Discipline: Biological Sciences
Subcategory: Cell and Molecular Biology
Session: 2
Room: Exhibit Hall
Dianah Anderson - Savannah State University
Co-Author(s): Zarin Bhuiyan, Savannah State University, Savannah, GA; Hua Zhao, University of Minnesota, St. Paul,MN; Takayuki Nitta, Savannah State University, Savannah, GA.

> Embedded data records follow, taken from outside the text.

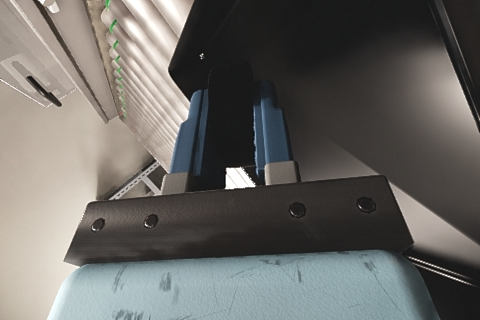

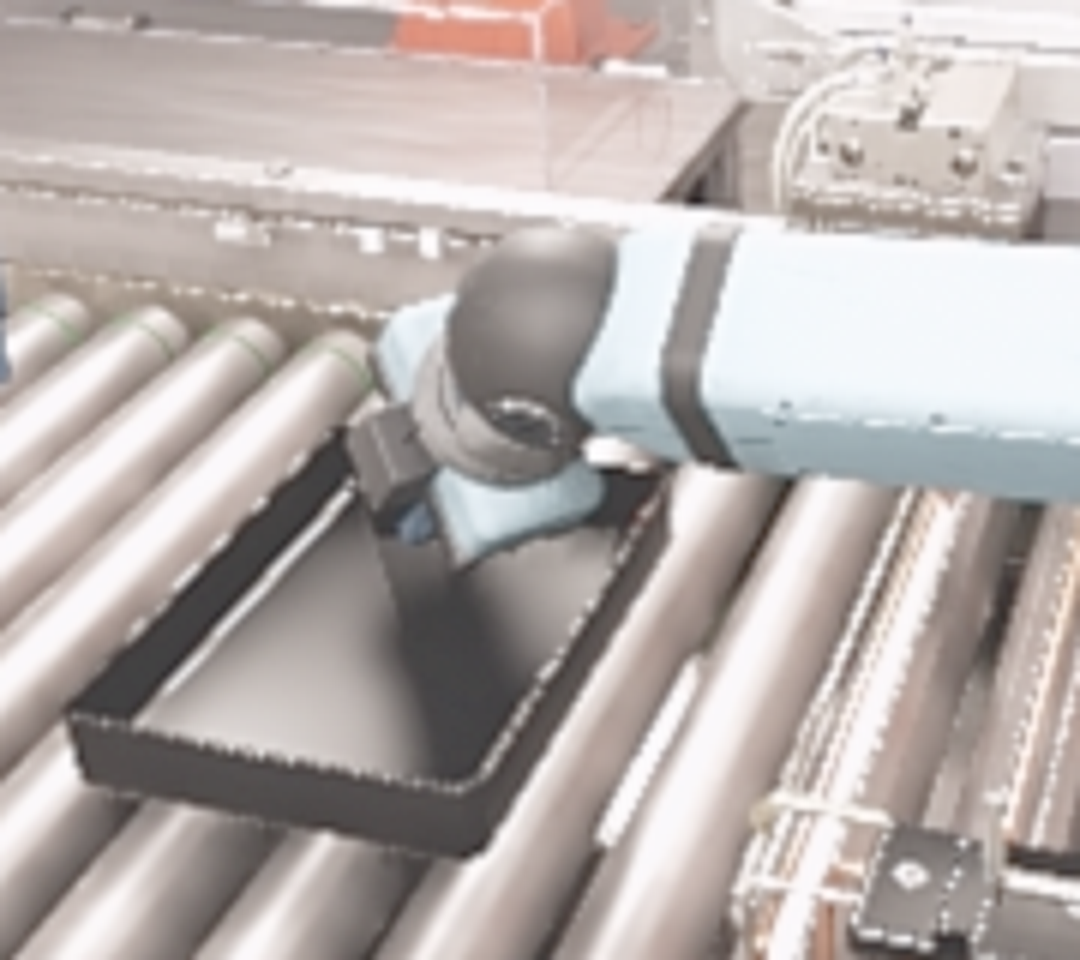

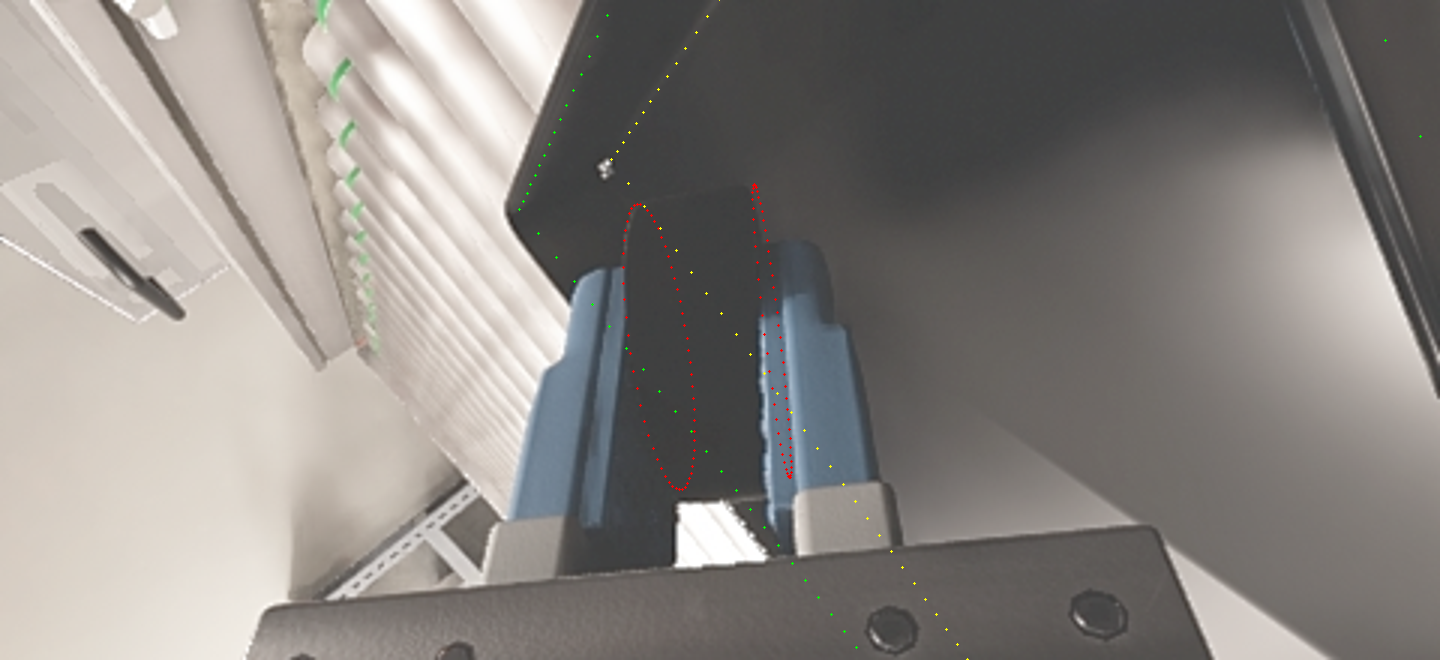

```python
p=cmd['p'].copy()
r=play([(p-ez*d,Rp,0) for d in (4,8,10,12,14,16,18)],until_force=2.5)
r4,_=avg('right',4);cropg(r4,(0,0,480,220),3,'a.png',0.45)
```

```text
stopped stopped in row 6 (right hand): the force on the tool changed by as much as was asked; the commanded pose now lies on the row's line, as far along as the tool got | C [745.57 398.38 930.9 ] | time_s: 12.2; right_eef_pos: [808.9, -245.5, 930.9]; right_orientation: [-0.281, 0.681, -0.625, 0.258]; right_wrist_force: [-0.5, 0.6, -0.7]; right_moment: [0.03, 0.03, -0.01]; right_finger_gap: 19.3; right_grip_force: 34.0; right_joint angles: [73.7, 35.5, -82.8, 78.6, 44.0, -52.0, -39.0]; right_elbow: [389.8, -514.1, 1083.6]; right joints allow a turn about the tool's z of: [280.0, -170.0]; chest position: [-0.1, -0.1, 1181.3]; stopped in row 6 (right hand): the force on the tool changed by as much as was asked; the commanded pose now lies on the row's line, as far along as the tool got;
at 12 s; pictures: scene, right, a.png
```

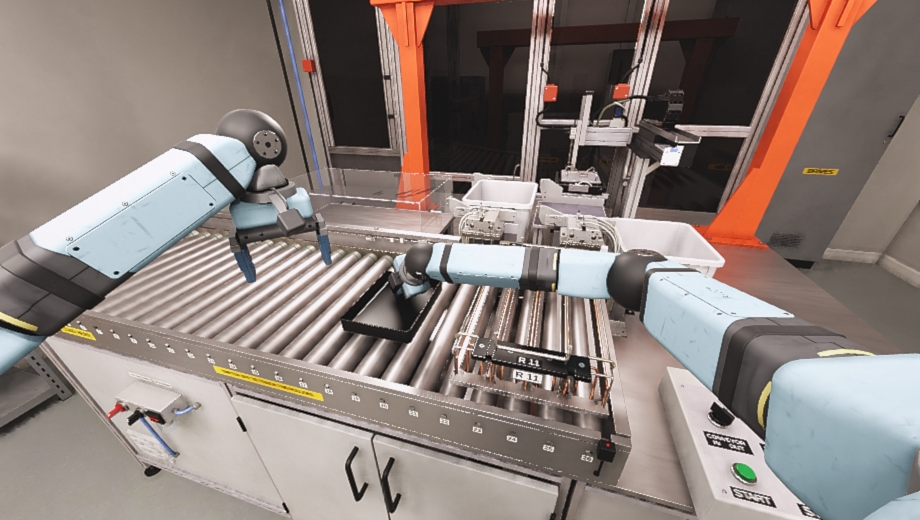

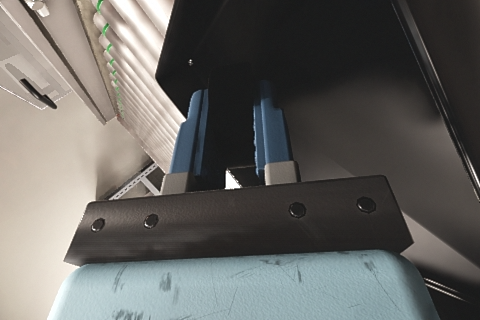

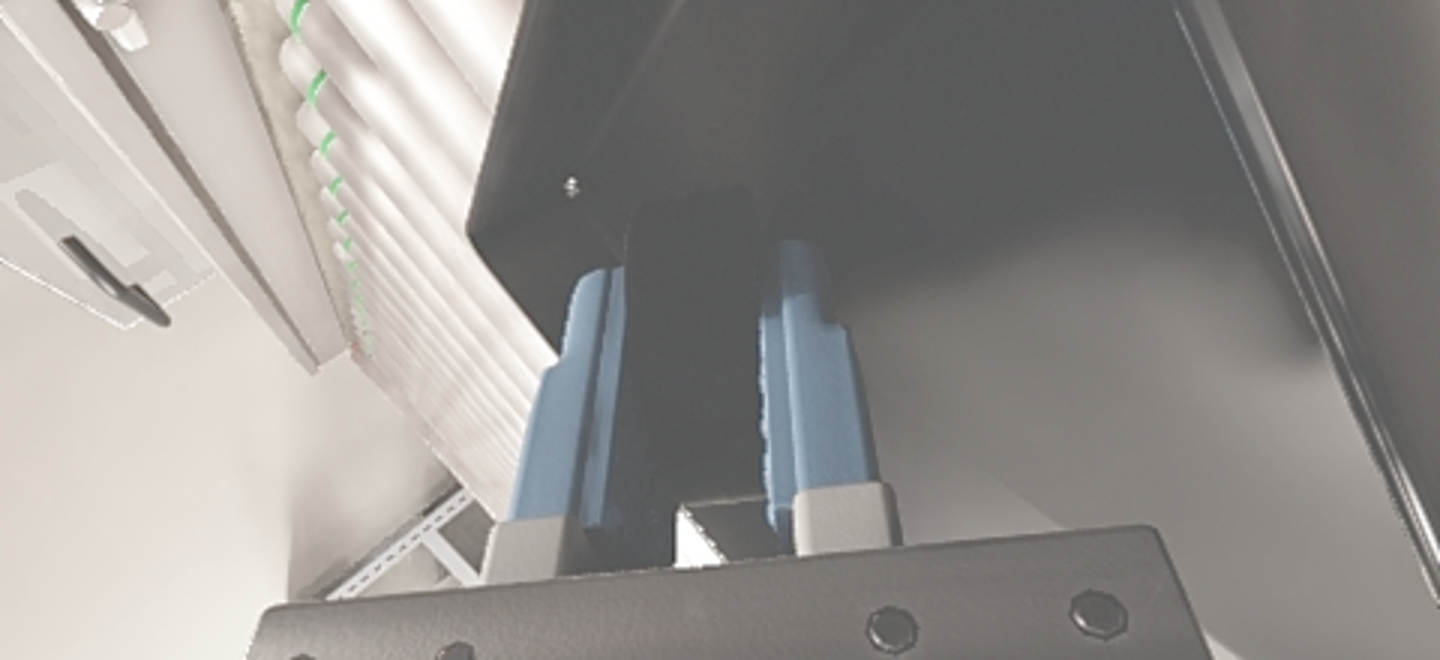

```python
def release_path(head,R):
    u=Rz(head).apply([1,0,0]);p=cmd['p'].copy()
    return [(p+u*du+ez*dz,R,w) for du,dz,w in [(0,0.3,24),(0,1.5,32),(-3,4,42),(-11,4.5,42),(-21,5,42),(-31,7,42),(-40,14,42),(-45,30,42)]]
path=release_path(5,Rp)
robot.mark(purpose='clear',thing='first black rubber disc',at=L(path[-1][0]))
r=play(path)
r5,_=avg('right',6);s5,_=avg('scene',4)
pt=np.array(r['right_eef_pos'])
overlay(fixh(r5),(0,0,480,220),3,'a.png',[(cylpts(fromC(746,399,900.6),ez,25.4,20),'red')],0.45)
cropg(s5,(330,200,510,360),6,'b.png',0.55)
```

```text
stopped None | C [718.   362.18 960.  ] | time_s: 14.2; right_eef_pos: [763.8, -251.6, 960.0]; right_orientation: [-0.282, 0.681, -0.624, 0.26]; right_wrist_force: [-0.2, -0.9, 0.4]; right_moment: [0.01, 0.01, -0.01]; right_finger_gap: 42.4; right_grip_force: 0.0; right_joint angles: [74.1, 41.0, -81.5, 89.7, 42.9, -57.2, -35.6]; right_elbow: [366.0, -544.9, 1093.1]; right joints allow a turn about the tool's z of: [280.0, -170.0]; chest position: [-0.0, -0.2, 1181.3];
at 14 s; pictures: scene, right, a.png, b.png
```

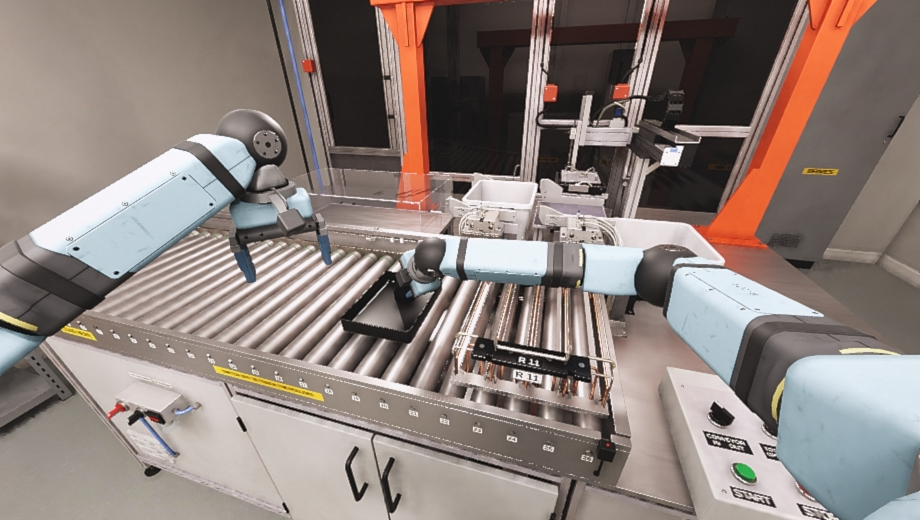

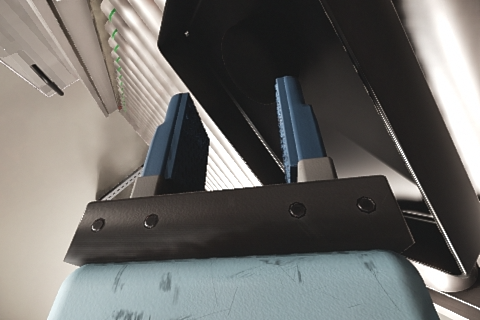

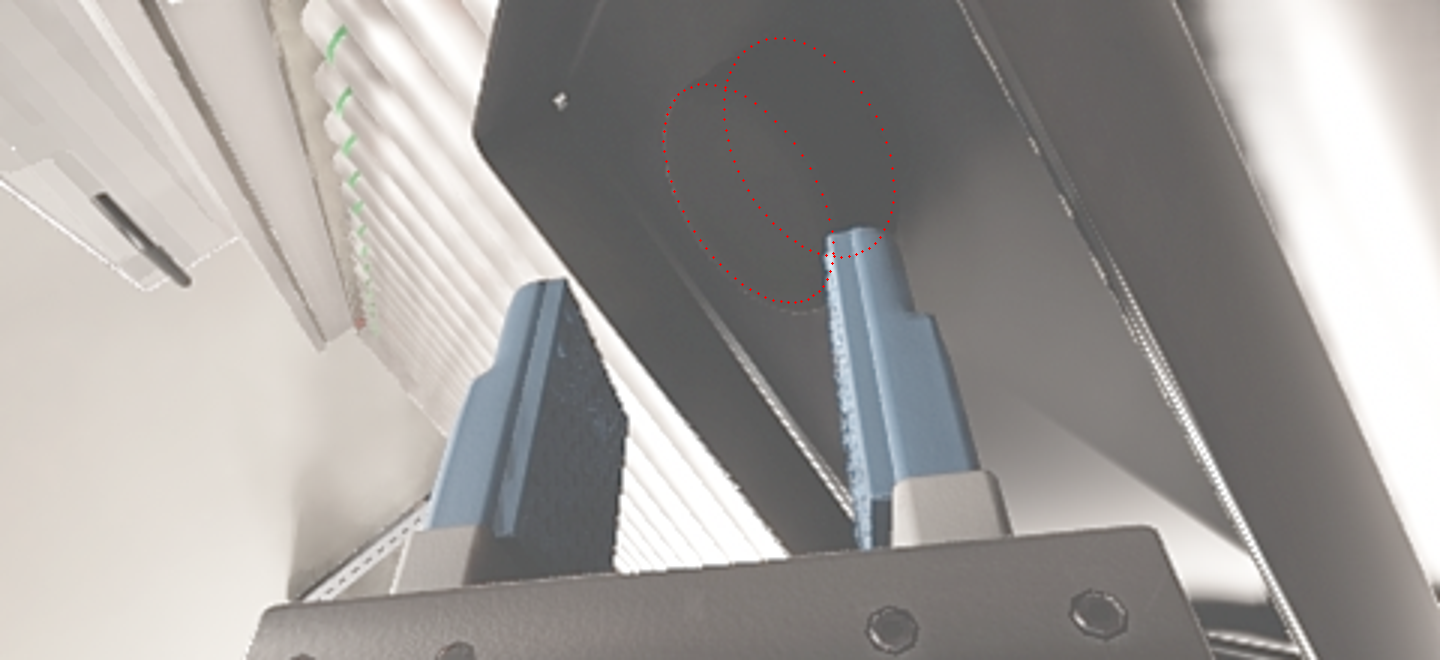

Benzalkonium chloride (BKC) induces various biological effects, and showed cytotoxicity on cells such as conjunctival cells, lymphocytes and nasal mucosa, but mechanisms of cell death induced by BKC, and its potential application in cancer and transformed cells remains elusive. We found that cytotoxic effects of BKC varied among the cancer and transformed cells. In particularly, the combination of BKC and an apoptosis inducer cholinium salt of betulinic acid grafted with glycine ([cholinium][BA-Gly]) showed synergistic inhibitory effects on the growth of 293T cells and induced cell death. Treatment of each [cholinium][BA-Gly], etoposide and high dose of BKC activated molecules involved in apoptosis. but, co-treatment of low dose of BKC attenuated apoptosis signals induced by [cholinium][BA-Gly] and etoposide and increased propidium iodide- and trypan blue-stained cells. Etoposide induces apoptosis through DNA-PK, phosphorylation of p53 and transcription of Bax in a mouse fibroblast cell line L929, but co-treatment of wortmannin or cycloheximide did not rescue cell death induced by etoposide in 293T cells. These data suggested that BKC could shift the death signaling pathways from apoptosis to necroptosis through DNA-PK- and p53-independent pathways and demonstrated that potential application of BKC in cancer and toxicological researches. To clarify the pathways affected by BKC, metabolic activities, expression and modification of proteins in apoptosis and necroptosis have been investigated.
Funder Acknowledgement(s): NSFHBCU-UP
Faculty Advisor: Takuyuki Nitta, nittat@savannahstate.edu
Role: cell culture, cytotoxic assay, and western block.